L'Odyssée
7.3
L'Odyssée

Film de Christopher Nolan (2026)

C’est l’homme aux mille tours, Muse, qu’il faut me dire…

Même sans forcément inspirer la plus grande des confiances, la sortie de L’Odyssée de Nolan éveillait a minima la curiosité. Si Dunkerque et Tenet avaient laissé froid votre serviteur, la franche réussite  d’Oppenheimer permettait d’espérer que Nolan ait retrouvé de sa superbe. On ne pouvait réellement attendre qu’il se hisse au niveau de l’œuvre originale - dont la subtilité et l’intelligence émotionnelle allaient probablement prendre un coup, avec Nolan seul à l’écriture - mais on pouvait légitimement s’attendre à d’autres qualités.


Des qualités indispensables pour réussir un tel film, L’Odyssée en possède certaines, indubitablement. Matt Damon promettait d’être un Ulysse solide, et il l’est bel et bien, quoique trop en maîtrise et pas assez balloté et poussé dans ses retranchements comme son homologue de l’œuvre d’Homère. De réelles erreurs de casting sont cependant à déplorer, notamment sur la paire d'Atrides - Jon Bernthal en Ménélas et Benny Safdie en Agamemnon. Ajoutons à la décharge de ce dernier que même une performance solide n’aurait pu compenser une telle absence d’écriture.


La photo de Hoyte van Hoytema est assez irréprochable, et occasionne de jolis plans - Ulysse errant seul sur la plage de Calypso, Ulysse et Pénélope conversant à travers un écran notamment. Cependant, elle est par moments gâchée par une confiance trop aveugle dans les CGI : à cet égard, les tentacules de Scylla écorchent sérieusement la rétine, tandis que le Polyphème numérique risque de bien mal vieillir.

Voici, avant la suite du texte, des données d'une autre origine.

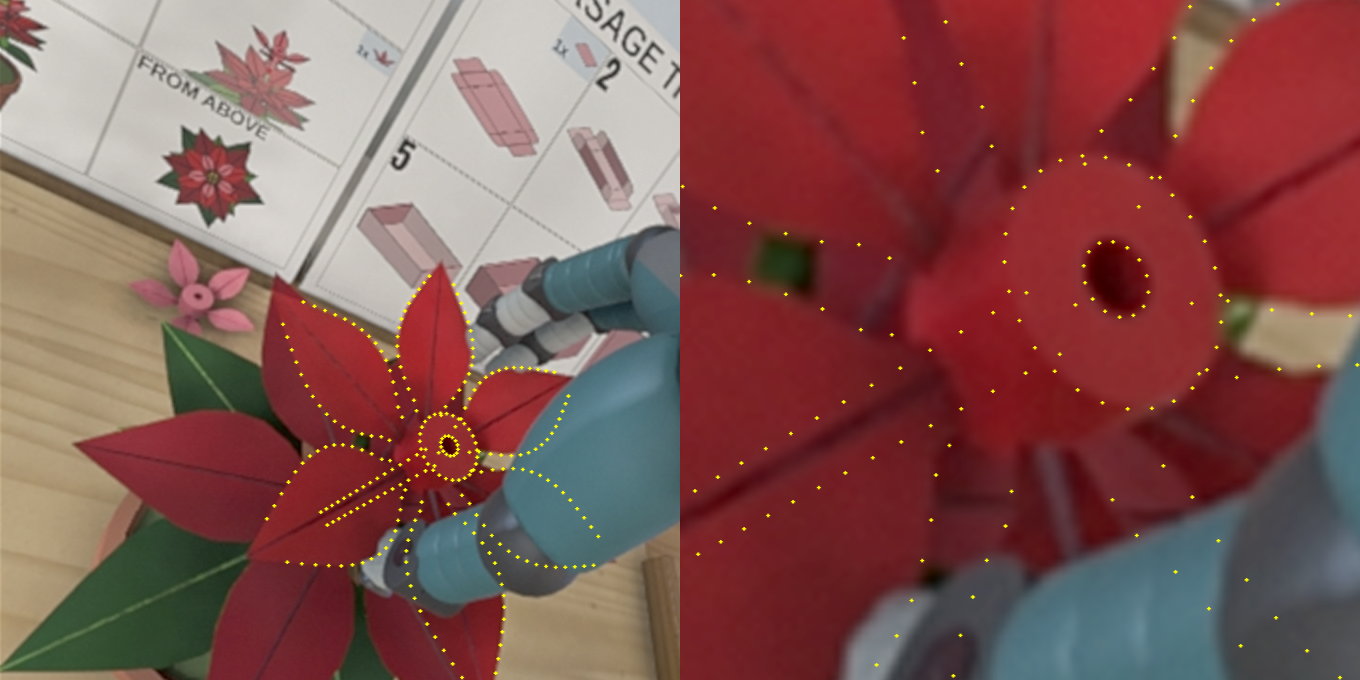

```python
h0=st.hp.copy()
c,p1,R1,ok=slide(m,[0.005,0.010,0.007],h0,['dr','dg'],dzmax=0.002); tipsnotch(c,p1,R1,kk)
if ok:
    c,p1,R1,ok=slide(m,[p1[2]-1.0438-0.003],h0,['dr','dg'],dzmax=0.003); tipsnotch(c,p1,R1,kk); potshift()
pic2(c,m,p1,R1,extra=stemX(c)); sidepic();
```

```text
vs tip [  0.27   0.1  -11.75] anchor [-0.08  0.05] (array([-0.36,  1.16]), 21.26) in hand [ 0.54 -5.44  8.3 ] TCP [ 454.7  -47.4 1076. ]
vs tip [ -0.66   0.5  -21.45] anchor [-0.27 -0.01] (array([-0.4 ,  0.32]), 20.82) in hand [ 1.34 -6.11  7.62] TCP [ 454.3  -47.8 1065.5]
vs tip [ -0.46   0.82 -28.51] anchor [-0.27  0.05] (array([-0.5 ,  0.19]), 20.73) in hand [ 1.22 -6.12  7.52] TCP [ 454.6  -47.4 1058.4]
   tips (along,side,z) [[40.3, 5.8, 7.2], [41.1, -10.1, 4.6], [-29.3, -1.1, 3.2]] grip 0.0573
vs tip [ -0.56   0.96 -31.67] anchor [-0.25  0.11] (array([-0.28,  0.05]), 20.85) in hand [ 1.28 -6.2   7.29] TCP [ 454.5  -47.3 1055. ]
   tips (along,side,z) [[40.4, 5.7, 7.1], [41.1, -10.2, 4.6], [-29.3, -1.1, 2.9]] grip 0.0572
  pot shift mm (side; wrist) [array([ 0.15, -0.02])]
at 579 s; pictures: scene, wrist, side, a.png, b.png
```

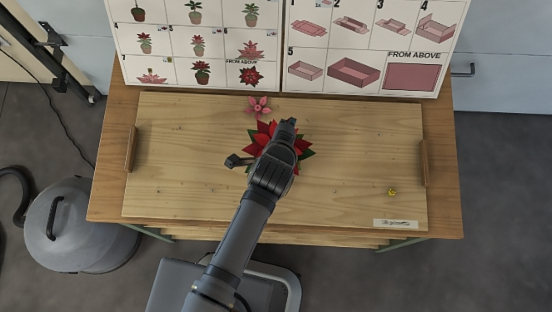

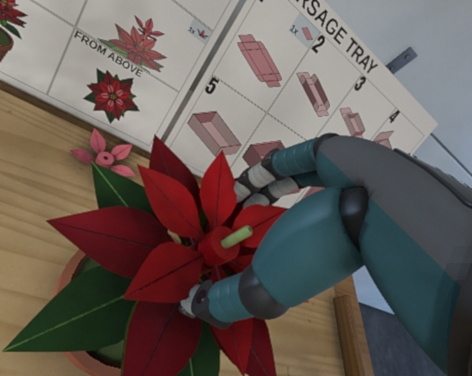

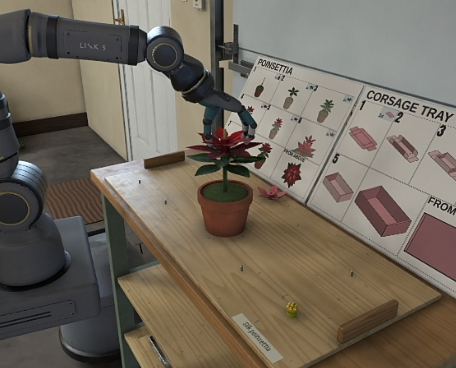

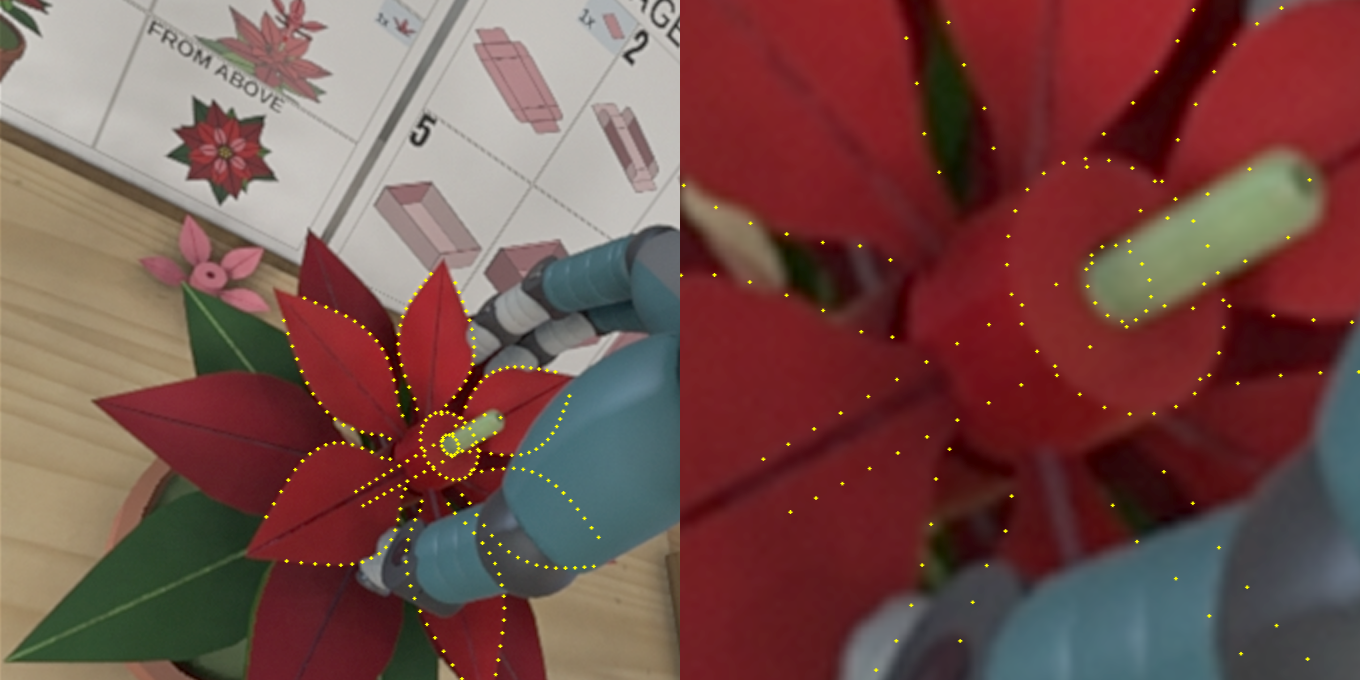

Le budget se voit bel et bien à l’écran, et la production value est par instants renforcée par de bons choix de décors. Plutôt que de recréer fidèlement un monde grec et méditerranéen plurimillénaire, Nolan choisit d’évoquer autrement le sentiment de dépaysement consubstantiel à l’épopée, L’Odyssée étant précisément l’histoire d’un homme qui dérive vers les confins du monde en essayant de rentrer chez lui. Nos frontières s’étant étendues, l’idée Ulysse abordant sur des îles écossaises (l’épisode de Circé) est ainsi un parti pris bienvenu.

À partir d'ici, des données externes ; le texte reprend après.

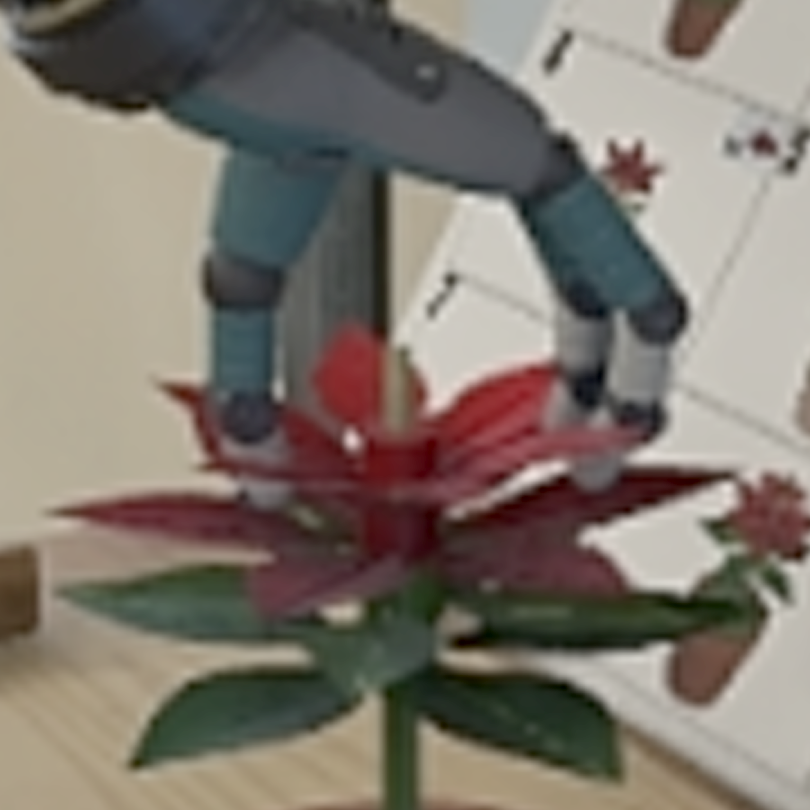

Mais l’ensemble est plombé par des défauts assez caractéristiques du cinéma de Nolan. La partition de Ludwig Göransson est souvent infâme, ses orgues assourdissantes soulignant avec bien trop de lourdeur des choses déjà bien évidentes, au point d’étouffer les spectateur.ices. Couplé à cette horrible musique, le montage aléatoire produit le ventre mou que représente la deuxième heure, où l’enchaînement sirènes - Charybde - Scylla est inintéressant et a du mal à masquer le poids du cahier des charges, et où le tunnel de dialogues (un parmi d’autres) du voyage dans l’Hadès achève de parachever le manque de rythme de ce 2e tiers. Preuve de ce manque de rythme, les deux flashbacks montrant le sac de Troie apportent finalement peu au récit et le ralentissent considérablement.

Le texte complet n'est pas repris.